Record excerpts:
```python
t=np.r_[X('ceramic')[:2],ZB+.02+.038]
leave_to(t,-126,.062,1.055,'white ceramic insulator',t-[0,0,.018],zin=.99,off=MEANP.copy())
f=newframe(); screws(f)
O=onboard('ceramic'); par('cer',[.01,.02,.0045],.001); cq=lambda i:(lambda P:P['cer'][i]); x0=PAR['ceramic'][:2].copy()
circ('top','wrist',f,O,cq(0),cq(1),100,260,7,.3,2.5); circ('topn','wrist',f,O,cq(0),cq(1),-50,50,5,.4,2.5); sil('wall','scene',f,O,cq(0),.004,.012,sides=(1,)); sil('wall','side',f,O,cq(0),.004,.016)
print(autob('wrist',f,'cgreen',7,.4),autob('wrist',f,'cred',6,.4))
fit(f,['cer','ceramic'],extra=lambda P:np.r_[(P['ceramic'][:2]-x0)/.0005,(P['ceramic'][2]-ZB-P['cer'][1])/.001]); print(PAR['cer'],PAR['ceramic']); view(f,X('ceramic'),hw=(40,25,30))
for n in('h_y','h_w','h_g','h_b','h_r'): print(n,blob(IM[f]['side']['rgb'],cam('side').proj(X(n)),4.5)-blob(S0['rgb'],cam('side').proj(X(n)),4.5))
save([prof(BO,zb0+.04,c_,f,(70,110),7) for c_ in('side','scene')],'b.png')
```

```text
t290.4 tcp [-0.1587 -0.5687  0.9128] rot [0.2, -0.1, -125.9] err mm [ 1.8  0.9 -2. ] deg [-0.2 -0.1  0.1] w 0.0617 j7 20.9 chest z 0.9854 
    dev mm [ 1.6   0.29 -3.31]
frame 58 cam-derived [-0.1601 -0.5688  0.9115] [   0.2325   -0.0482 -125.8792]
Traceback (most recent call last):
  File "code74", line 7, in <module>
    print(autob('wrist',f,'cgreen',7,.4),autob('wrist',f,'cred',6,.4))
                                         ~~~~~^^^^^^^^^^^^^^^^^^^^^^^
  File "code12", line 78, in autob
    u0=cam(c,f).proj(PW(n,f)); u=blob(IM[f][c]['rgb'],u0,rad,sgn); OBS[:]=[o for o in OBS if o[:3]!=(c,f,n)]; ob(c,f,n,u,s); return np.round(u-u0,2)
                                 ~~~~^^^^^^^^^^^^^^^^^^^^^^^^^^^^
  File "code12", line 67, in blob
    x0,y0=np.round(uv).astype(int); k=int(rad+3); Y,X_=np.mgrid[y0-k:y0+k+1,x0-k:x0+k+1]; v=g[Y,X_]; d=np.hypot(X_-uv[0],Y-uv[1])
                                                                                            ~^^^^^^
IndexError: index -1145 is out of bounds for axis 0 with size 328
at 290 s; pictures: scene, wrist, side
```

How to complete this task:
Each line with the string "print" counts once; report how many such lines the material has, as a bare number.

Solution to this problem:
4